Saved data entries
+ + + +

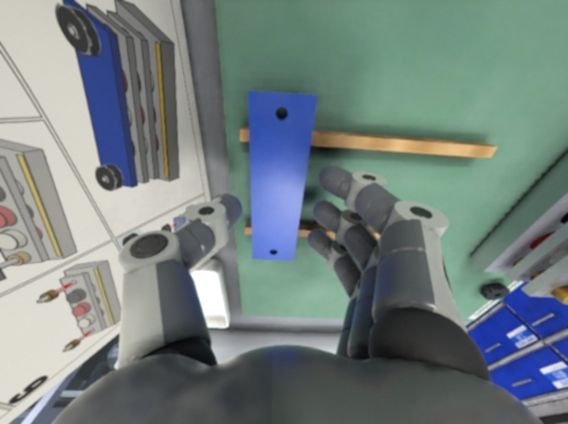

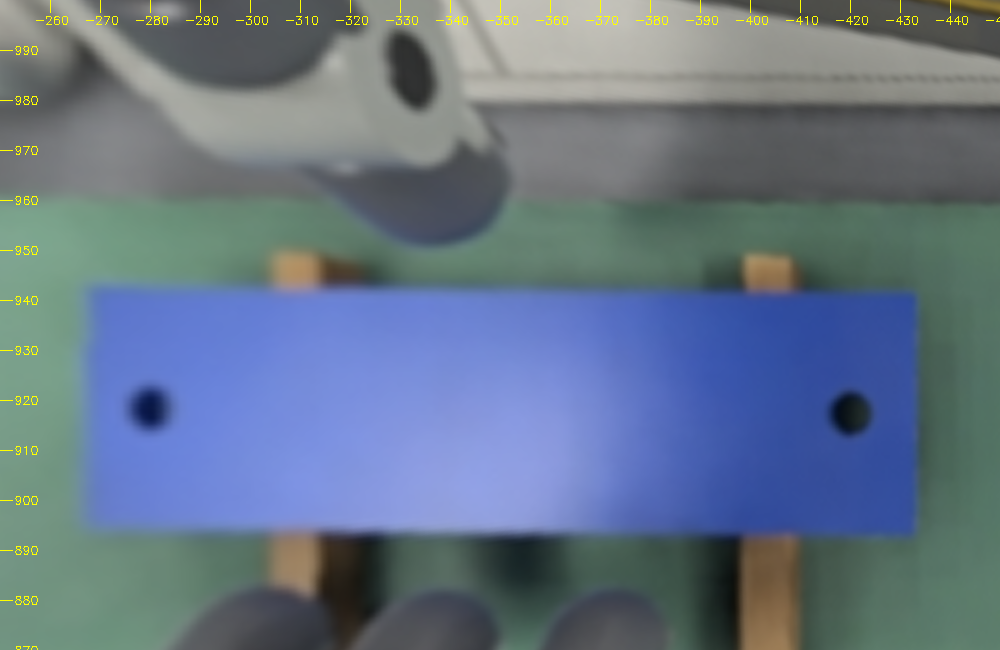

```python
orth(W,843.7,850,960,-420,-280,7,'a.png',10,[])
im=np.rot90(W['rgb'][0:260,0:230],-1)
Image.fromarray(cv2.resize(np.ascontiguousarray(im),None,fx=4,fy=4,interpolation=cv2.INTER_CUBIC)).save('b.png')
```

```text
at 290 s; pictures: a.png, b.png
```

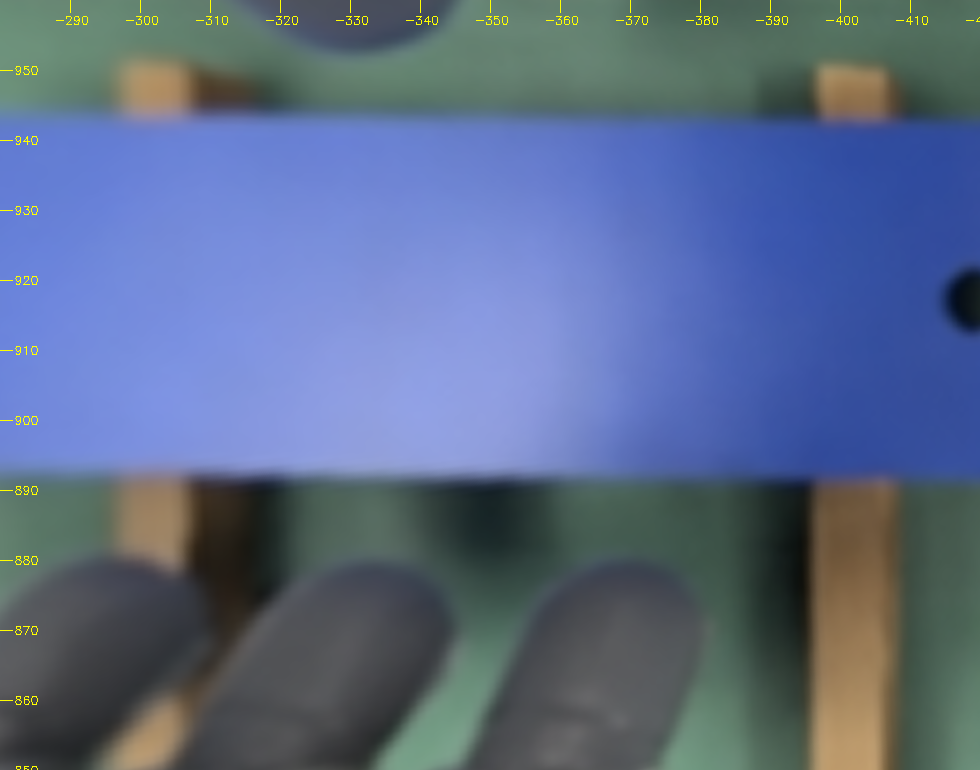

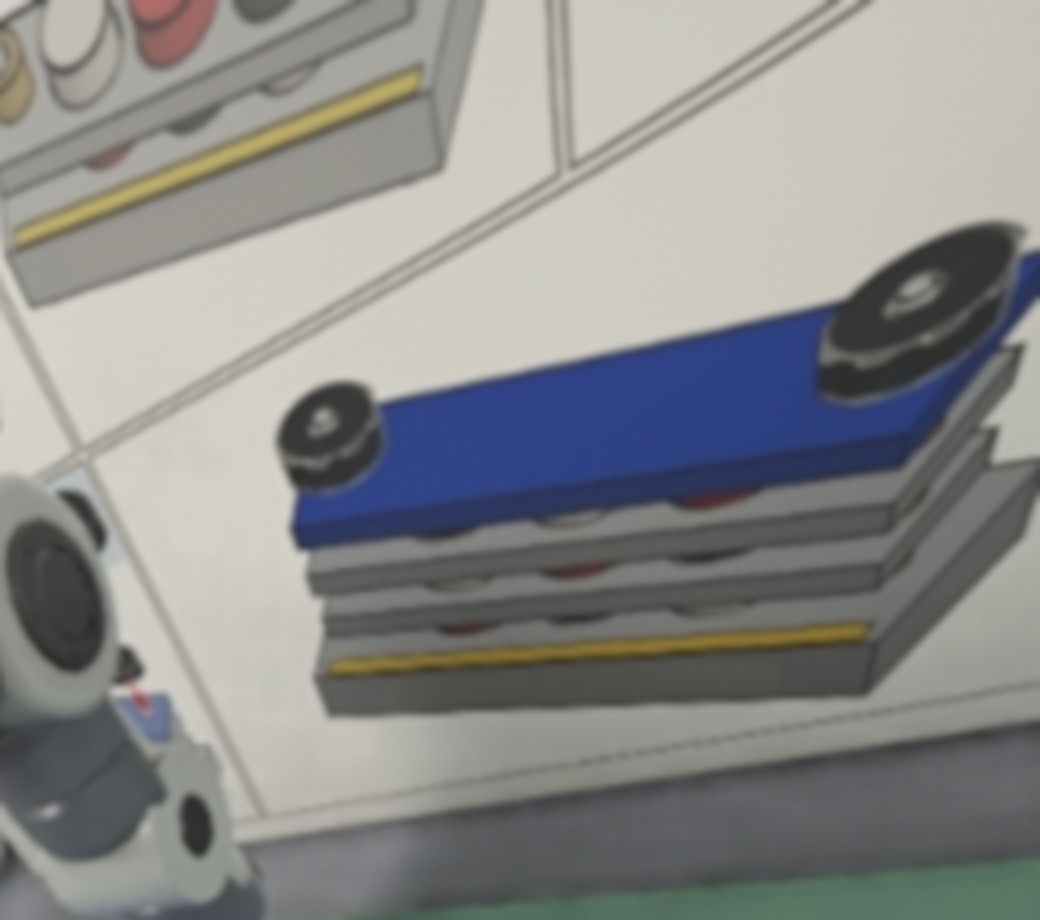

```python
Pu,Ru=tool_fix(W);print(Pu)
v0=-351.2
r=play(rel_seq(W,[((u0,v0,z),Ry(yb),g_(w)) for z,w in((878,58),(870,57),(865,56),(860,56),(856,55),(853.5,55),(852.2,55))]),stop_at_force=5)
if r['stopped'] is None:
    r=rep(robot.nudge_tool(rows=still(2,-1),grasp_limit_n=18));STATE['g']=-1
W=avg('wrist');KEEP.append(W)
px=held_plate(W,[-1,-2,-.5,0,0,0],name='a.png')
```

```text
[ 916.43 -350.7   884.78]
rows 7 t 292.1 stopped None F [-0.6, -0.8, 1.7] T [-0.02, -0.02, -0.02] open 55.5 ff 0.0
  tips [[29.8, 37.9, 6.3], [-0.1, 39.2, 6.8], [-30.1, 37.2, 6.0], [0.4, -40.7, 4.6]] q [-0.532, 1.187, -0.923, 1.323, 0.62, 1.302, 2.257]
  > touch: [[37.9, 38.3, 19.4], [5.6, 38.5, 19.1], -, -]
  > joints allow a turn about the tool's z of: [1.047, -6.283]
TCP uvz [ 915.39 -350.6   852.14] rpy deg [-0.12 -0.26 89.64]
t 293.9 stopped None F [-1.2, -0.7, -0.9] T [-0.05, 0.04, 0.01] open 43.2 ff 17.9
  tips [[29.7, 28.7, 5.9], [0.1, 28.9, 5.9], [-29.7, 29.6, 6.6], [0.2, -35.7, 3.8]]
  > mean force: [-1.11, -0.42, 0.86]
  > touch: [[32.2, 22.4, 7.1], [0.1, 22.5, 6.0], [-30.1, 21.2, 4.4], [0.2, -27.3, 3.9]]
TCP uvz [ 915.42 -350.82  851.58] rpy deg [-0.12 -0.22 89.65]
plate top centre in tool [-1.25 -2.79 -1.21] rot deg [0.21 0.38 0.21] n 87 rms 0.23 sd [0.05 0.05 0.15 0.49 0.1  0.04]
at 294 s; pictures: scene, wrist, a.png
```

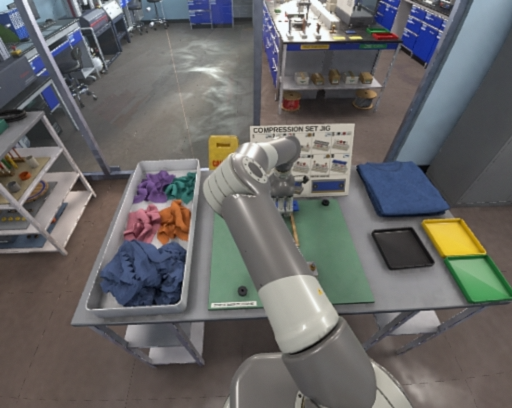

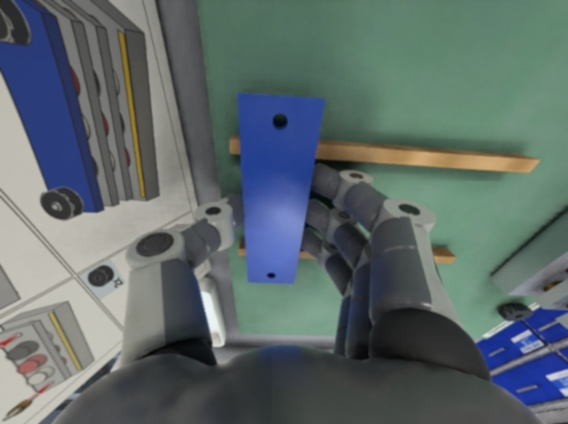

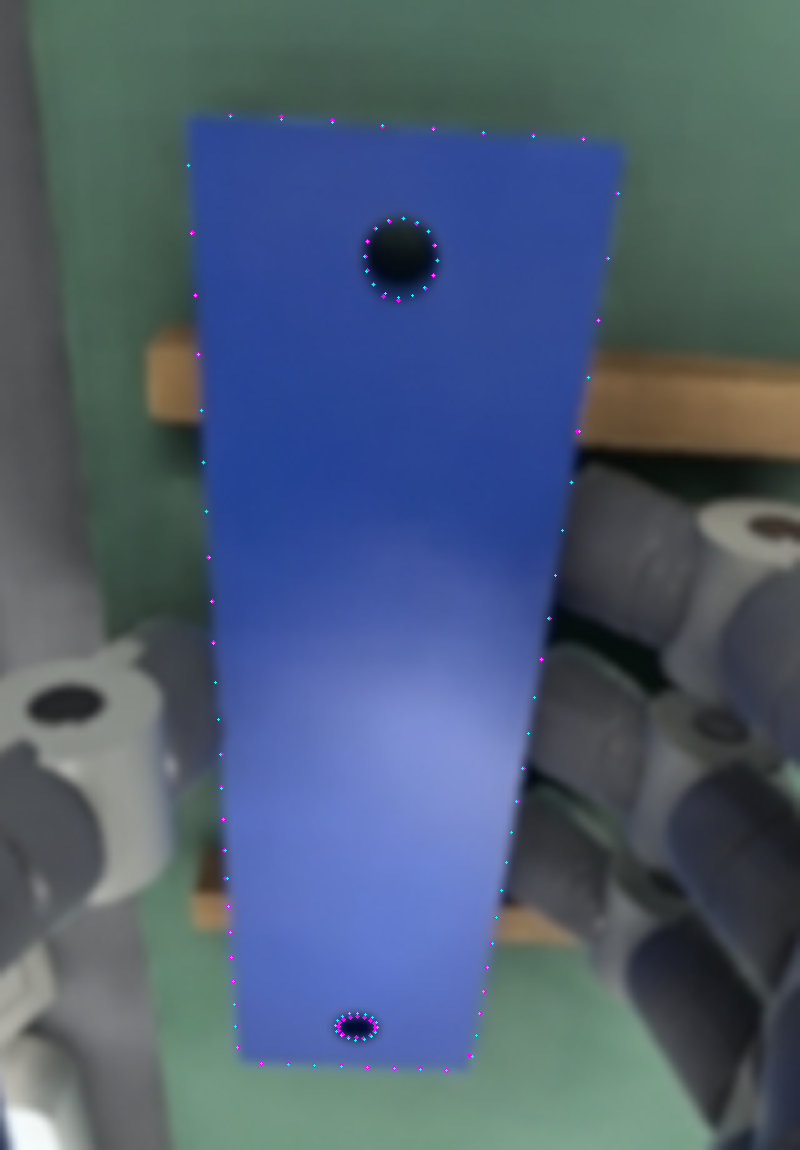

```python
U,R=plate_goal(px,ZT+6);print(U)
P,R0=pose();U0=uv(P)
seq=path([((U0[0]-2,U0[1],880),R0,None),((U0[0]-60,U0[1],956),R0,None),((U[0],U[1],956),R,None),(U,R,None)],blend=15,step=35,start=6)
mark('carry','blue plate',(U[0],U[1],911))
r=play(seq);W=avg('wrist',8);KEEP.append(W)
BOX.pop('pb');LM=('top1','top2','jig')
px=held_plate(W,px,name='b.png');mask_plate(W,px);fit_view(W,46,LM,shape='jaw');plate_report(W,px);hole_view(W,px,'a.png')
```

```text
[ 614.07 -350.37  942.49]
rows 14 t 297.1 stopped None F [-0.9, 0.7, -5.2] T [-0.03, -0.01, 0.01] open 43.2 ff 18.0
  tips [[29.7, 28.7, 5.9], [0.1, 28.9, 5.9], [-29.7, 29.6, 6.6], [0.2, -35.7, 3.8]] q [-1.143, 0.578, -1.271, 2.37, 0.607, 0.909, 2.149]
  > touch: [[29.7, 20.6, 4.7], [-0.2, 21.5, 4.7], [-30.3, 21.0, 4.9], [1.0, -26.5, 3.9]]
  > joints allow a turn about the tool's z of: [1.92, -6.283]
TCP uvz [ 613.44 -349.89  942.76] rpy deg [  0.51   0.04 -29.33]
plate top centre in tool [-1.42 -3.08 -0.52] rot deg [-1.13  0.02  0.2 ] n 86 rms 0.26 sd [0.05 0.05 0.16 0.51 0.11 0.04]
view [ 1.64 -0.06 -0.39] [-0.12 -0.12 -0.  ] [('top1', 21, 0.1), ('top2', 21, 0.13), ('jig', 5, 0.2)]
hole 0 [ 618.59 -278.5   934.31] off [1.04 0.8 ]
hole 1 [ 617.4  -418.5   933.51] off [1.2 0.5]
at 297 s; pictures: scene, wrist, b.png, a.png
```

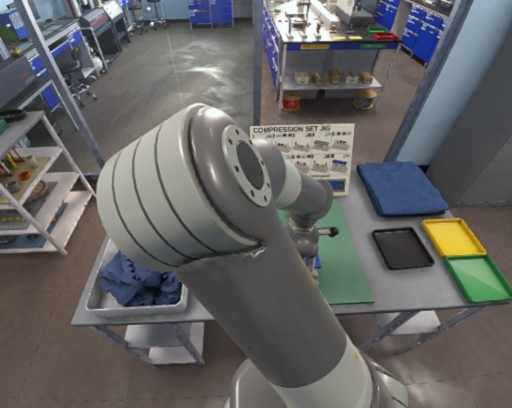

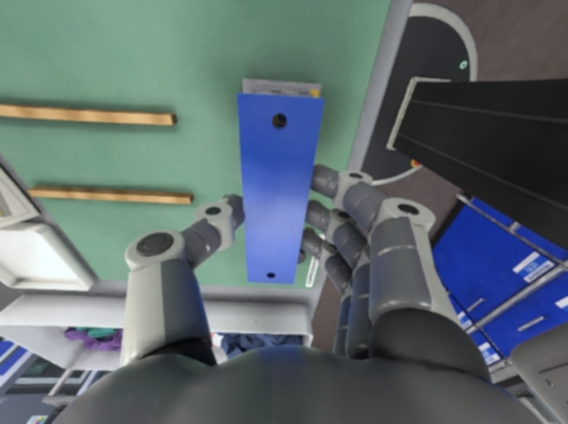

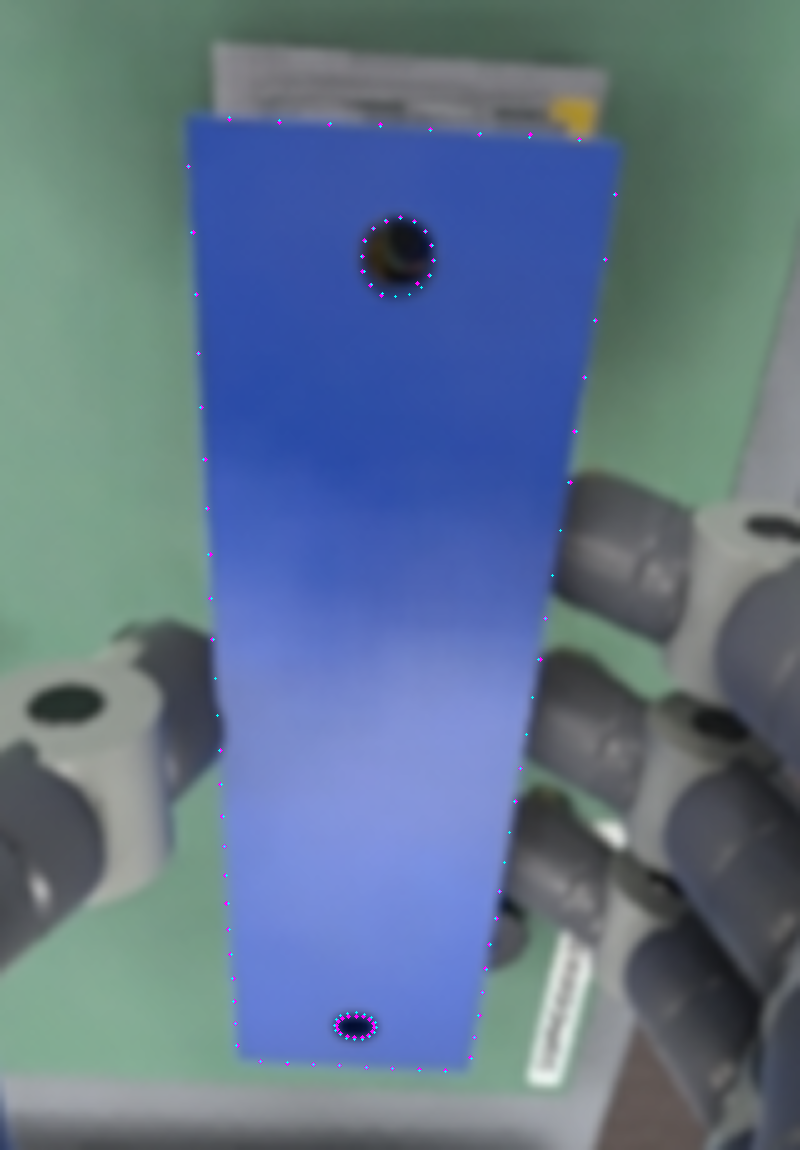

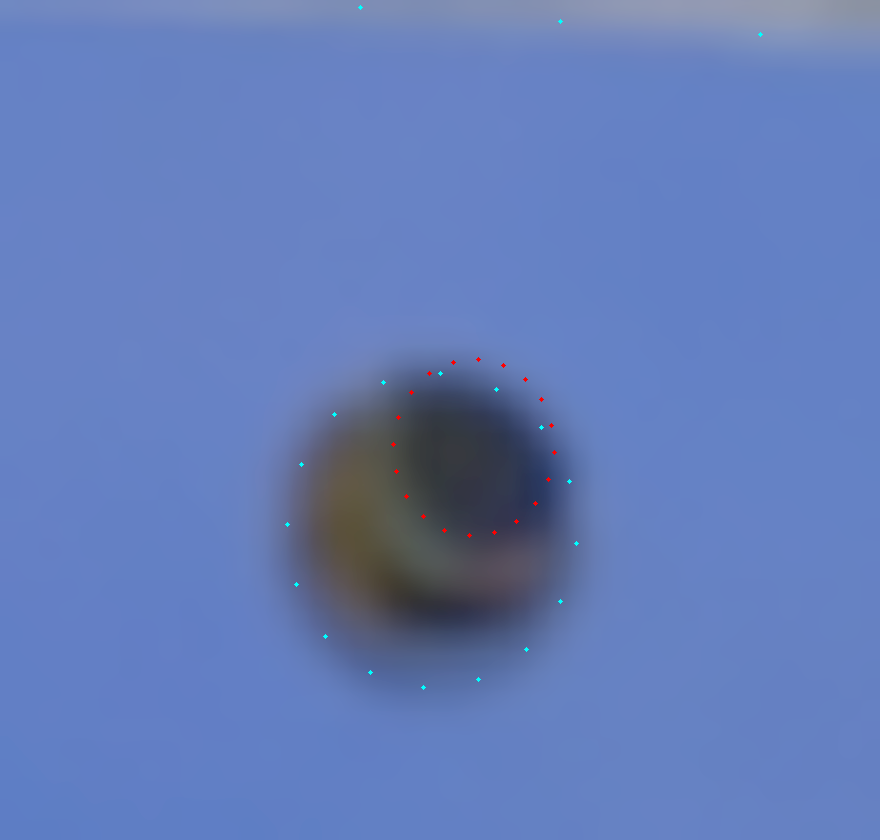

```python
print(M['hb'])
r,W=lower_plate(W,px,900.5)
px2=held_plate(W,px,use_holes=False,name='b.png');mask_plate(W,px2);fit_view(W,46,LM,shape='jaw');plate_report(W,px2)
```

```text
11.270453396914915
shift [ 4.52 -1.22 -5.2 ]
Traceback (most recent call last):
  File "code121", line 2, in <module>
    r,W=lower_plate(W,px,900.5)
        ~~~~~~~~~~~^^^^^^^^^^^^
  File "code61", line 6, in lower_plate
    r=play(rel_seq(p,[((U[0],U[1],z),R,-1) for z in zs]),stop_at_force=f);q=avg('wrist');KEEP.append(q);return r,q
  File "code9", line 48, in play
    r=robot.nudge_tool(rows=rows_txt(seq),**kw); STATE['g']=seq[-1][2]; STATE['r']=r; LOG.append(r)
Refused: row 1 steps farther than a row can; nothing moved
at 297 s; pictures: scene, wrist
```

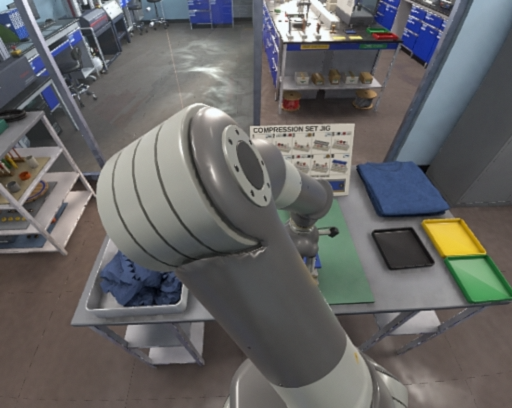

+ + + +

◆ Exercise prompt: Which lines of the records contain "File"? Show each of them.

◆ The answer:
  File "code121", line 2, in <module>
  File "code61", line 6, in lower_plate
  File "code9", line 48, in play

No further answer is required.